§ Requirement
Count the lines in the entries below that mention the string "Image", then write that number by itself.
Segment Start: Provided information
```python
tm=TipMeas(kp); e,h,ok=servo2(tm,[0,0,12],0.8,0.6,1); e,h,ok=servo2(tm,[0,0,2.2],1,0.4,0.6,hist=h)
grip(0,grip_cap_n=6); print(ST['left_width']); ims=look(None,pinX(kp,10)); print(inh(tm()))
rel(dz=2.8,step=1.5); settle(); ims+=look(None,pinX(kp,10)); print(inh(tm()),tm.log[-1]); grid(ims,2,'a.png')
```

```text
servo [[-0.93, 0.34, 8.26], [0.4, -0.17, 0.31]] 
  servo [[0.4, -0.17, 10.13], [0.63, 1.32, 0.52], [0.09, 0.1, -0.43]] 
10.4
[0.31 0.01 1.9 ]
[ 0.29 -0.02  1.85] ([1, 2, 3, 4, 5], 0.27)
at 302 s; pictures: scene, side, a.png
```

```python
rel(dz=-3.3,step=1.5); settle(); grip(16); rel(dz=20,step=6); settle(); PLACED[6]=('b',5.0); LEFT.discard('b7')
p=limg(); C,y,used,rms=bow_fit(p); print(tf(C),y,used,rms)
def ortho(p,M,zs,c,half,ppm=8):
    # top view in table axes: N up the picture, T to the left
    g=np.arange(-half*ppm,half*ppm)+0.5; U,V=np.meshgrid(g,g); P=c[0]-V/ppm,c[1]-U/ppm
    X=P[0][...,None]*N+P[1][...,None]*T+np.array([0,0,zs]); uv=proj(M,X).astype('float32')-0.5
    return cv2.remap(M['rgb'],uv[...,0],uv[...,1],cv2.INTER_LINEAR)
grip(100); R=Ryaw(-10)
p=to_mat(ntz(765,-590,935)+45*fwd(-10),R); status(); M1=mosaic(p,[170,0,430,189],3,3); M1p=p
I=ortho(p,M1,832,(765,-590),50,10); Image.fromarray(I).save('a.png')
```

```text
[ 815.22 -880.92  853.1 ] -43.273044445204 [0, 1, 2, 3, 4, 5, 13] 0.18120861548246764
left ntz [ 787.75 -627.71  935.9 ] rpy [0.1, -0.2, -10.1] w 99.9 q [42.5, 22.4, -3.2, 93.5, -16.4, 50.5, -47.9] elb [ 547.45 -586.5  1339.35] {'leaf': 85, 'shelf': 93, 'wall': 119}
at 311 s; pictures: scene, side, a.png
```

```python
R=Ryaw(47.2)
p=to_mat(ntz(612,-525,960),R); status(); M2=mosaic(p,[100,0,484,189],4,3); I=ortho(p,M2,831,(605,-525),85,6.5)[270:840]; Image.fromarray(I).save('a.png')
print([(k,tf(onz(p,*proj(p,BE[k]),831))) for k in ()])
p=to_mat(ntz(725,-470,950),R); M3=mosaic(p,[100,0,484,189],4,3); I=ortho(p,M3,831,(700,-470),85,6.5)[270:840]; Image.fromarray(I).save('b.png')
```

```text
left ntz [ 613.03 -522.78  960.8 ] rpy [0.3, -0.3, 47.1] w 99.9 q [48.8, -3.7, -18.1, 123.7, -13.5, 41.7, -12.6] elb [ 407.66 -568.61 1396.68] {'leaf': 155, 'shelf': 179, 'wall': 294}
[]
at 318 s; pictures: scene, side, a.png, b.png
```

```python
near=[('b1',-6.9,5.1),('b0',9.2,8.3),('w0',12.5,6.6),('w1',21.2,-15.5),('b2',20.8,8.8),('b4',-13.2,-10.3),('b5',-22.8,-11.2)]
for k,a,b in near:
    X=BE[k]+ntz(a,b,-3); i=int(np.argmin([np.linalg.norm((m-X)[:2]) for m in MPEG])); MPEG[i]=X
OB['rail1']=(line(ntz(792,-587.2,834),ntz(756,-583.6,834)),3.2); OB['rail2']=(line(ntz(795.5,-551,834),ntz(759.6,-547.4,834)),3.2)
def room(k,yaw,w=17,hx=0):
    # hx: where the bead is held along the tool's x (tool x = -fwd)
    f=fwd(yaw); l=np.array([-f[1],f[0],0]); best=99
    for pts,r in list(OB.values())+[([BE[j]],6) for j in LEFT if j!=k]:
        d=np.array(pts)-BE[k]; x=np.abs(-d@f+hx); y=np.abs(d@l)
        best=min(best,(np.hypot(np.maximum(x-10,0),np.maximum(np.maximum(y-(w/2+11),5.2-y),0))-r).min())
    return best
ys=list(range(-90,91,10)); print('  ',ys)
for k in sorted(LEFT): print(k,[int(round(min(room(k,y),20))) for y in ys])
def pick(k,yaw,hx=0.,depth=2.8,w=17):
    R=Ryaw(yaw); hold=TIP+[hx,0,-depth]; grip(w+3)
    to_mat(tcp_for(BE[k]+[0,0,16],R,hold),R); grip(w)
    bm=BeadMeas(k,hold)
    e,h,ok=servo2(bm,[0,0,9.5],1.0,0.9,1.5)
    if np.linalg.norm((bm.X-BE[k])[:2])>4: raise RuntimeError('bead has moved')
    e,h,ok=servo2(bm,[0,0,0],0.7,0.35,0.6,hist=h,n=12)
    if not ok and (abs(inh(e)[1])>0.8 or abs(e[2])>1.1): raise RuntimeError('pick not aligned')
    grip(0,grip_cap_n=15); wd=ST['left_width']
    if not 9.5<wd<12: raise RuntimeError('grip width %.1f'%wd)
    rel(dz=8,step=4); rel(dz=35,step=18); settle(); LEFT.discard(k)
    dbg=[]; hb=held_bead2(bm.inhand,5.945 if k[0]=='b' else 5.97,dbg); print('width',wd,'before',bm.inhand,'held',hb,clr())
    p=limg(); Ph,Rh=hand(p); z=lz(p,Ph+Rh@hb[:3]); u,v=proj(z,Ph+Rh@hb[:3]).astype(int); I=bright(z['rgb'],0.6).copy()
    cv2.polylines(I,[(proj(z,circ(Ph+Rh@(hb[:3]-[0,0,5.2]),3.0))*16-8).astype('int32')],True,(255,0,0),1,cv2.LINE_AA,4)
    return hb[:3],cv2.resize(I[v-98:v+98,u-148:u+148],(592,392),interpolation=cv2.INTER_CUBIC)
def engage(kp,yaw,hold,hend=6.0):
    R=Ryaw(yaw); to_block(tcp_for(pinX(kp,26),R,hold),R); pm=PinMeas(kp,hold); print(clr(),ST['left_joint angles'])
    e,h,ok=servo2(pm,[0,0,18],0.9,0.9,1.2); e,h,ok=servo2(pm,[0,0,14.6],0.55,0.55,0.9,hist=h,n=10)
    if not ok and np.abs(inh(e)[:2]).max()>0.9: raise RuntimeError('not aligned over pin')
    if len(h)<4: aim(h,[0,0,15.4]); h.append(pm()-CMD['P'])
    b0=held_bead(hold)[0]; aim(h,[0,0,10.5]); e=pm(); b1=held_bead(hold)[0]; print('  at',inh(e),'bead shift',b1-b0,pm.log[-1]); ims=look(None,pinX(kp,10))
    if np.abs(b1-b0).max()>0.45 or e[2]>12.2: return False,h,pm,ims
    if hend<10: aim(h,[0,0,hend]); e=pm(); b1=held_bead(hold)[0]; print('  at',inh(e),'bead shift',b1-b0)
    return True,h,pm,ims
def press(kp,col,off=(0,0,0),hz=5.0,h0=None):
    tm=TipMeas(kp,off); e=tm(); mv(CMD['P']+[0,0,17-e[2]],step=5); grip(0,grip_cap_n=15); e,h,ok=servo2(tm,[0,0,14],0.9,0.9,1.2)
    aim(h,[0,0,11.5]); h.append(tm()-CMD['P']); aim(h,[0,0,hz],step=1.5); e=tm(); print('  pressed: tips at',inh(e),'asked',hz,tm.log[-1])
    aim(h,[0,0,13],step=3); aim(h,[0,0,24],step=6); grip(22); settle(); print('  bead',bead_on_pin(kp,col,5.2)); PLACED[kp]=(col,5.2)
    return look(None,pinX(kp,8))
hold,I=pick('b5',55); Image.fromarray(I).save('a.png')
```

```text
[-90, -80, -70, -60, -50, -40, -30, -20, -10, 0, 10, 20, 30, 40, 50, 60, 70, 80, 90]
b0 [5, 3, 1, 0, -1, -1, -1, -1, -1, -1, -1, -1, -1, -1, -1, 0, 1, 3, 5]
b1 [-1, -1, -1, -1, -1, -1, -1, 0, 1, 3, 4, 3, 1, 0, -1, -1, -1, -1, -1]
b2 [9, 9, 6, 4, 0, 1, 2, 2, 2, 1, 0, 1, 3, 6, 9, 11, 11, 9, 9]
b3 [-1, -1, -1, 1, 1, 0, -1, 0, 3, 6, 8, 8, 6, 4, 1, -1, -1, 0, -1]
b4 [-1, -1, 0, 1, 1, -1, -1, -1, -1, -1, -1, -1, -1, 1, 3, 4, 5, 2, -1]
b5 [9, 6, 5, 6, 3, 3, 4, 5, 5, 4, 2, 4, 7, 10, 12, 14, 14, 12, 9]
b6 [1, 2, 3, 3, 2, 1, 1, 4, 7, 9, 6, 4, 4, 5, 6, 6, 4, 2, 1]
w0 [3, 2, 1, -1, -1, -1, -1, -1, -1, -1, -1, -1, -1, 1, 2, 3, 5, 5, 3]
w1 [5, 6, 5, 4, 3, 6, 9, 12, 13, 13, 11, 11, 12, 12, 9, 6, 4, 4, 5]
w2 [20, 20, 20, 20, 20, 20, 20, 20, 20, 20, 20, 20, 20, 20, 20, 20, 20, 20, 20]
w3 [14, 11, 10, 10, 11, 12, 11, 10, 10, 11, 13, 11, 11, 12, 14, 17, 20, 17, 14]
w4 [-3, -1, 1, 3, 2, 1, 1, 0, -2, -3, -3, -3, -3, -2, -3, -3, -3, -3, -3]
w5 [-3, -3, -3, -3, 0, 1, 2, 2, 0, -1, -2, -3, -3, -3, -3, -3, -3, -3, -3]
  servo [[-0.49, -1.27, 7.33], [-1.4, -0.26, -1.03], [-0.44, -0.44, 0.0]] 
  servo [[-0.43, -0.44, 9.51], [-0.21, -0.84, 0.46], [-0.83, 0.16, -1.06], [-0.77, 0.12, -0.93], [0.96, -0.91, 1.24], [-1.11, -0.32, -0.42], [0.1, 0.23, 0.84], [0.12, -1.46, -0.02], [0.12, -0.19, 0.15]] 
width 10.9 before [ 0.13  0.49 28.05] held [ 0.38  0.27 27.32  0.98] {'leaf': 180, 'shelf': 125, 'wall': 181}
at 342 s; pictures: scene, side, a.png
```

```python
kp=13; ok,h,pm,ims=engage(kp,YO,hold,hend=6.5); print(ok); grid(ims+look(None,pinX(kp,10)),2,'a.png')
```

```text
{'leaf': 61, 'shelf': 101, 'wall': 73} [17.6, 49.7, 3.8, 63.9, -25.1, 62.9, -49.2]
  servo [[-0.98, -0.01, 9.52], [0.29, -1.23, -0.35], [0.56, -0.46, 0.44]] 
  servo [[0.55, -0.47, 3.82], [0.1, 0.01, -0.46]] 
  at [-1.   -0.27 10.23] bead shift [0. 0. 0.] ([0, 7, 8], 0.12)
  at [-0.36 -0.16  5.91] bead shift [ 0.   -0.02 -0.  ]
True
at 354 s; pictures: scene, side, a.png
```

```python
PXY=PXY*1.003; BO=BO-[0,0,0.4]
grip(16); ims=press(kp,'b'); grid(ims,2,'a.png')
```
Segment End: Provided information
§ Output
4